In April 2026, Classiq also announced the certification of the first generation of expert Quantum AI agents — systems that generate structured, executable quantum programs from natural language. This means a researcher from UC Chile can describe a medical problem in plain English and the agent will propose a quantum algorithm.

The platform is hardware-agnostic — it supports over 75% of publicly available QPUs from manufacturers such as IonQ, Quantinuum, Rigetti, or QuEra. This is crucial because the university team does not have to be tied to a specific hardware manufacturer.

NVIDIA CUDA-Q as a bridge between worlds

CUDA-Q is NVIDIA's open-source platform for accelerated quantum supercomputing. Its main strength lies in the hybrid programming model: the developer writes in Python or C++ and CUDA-Q automatically distributes the computation between GPU, CPU, and QPU.

Key features of CUDA-Q:

• Up to 180× faster simulation of quantum algorithms compared to CPU
• Support for scaling to multiple GPUs (up to 300× speedup)
• Tools for quantum error correction (QEC)
• Integration with AI and HPC libraries

It is this platform that will power the computations for biomedical image analysis at UC Chile. Researchers will gain access to infrastructure that would otherwise be beyond the reach of an individual university.

Czech and European context

For the Czech reader, the topic is relevant for several reasons. The European Union is massively investing in quantum technologies — the Quantum Flagship program has a budget of over 1 billion euros, and the Czech Republic got involved in 2026 with the launch of Czech AI Factory in Ostrava, which will also serve as a node for quantum computing.
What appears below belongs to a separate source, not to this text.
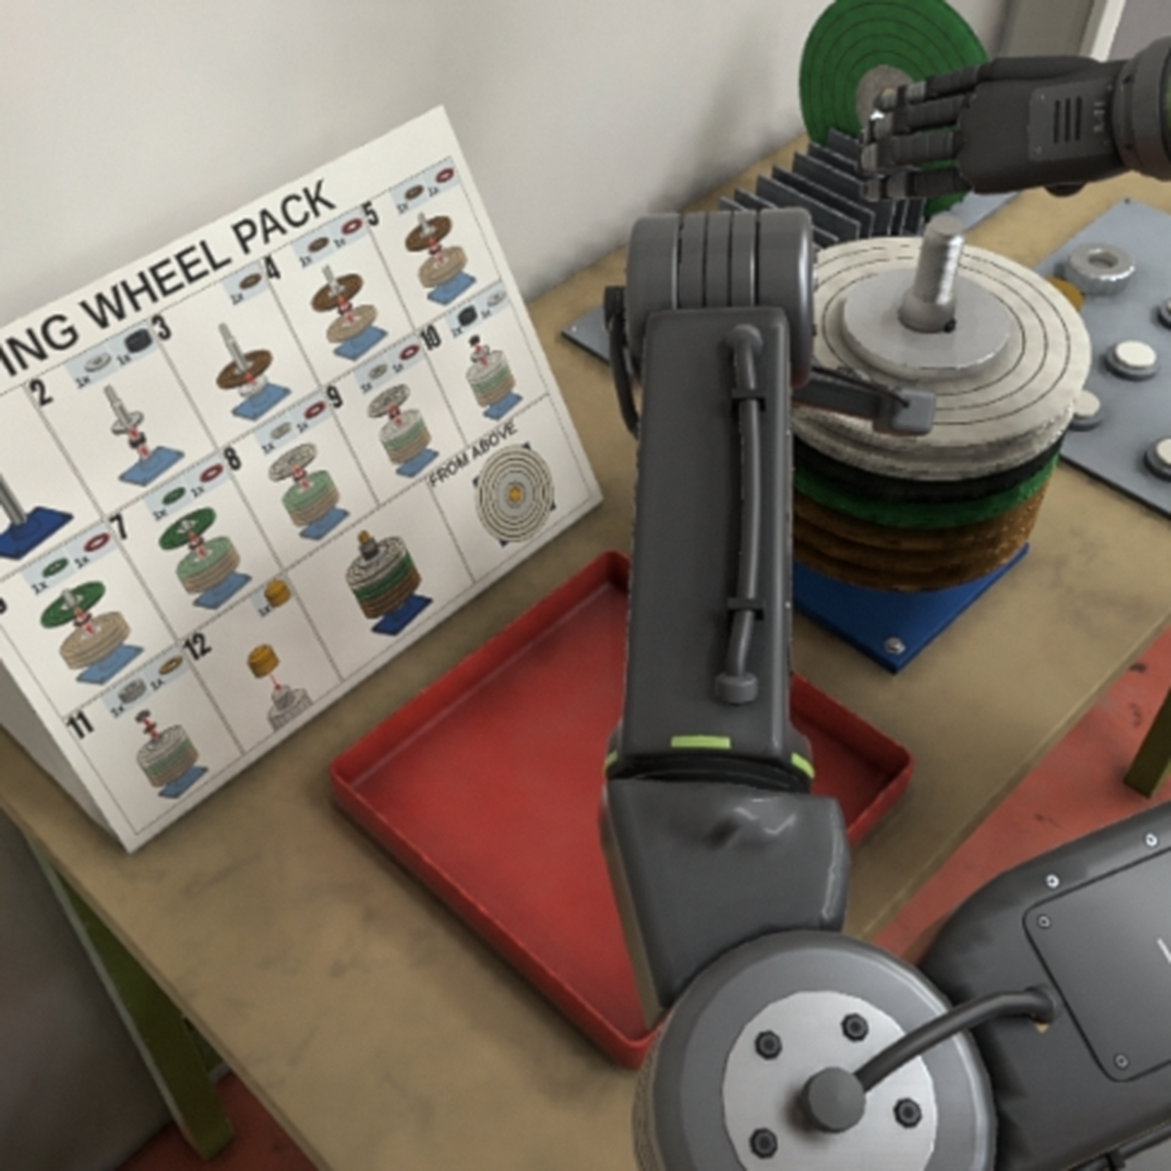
Czech universities — for example, CTU, Palacký University Olomouc, or Masaryk University — have active research groups in the field of quantum computing and medical image processing. The Classiq-UC Chile type of collaboration shows a model that could also serve as inspiration for Czech academic institutions: connecting commercial quantum software with academic research and hardware infrastructure from NVIDIA.
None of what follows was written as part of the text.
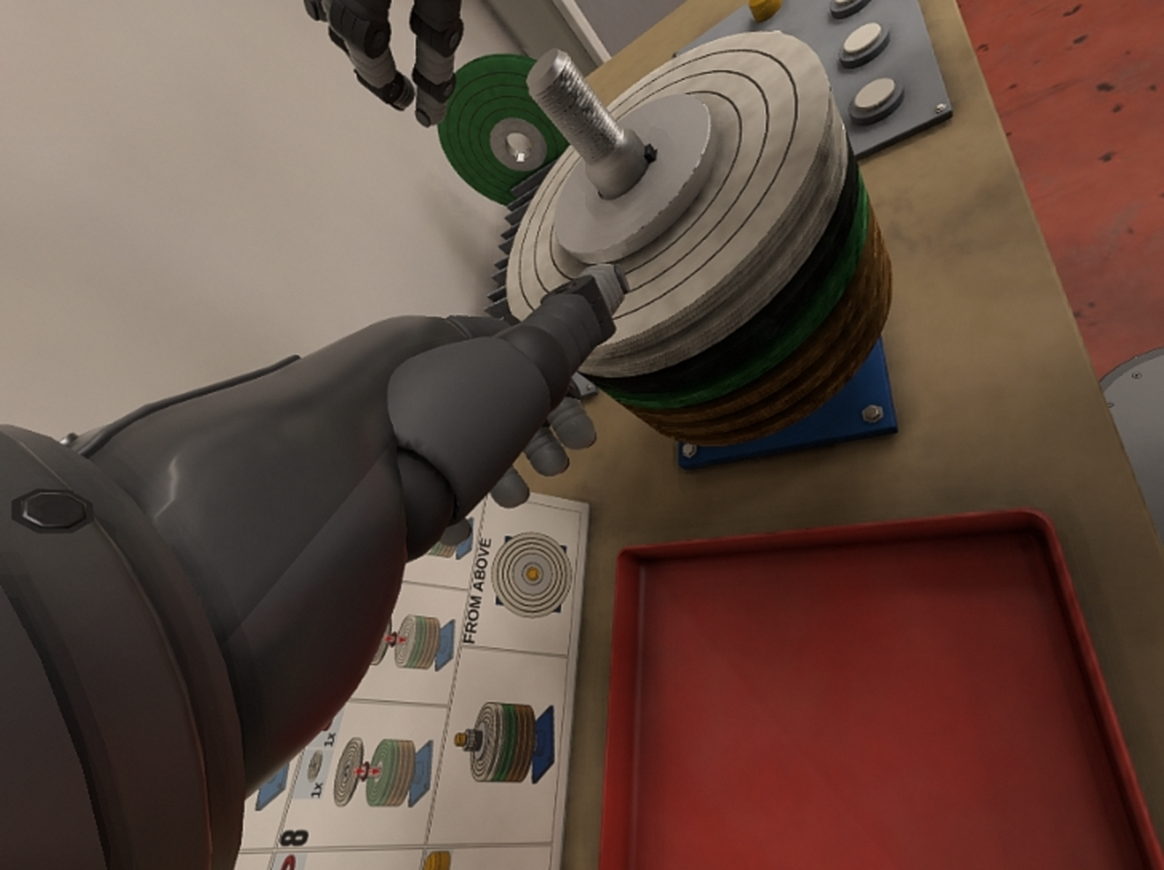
Moreover, Classiq collaborates with European institutions — for example, with CERN (smart energy grid project with Wolfram) or with the Fraunhofer Institute in Germany. Their platform is also available through the AWS Marketplace, meaning that European research teams have access to it as well.

What it means in practice

For now, it is not about a quantum computer diagnosing your CT scan tomorrow. Current quantum processors are still in the NISQ (Noisy Intermediate-Scale Quantum) era — they have tens to hundreds of qubits, but suffer from noise and errors. Nevertheless, the hybrid approach that combines classical GPUs with quantum circuits already allows testing algorithms on real data today and verifying where quantum computing brings an advantage.

According to analytics firm McKinsey, quantum computing could generate an annual value of 450–850 billion dollars by 2035, with healthcare and life sciences among the most promising sectors. Classiq, which in May 2025 closed a record investment round of 110 million dollars (the largest in quantum software history), is betting that the key to practical use is not waiting for perfect hardware, but building software that can extract the maximum from what is available today.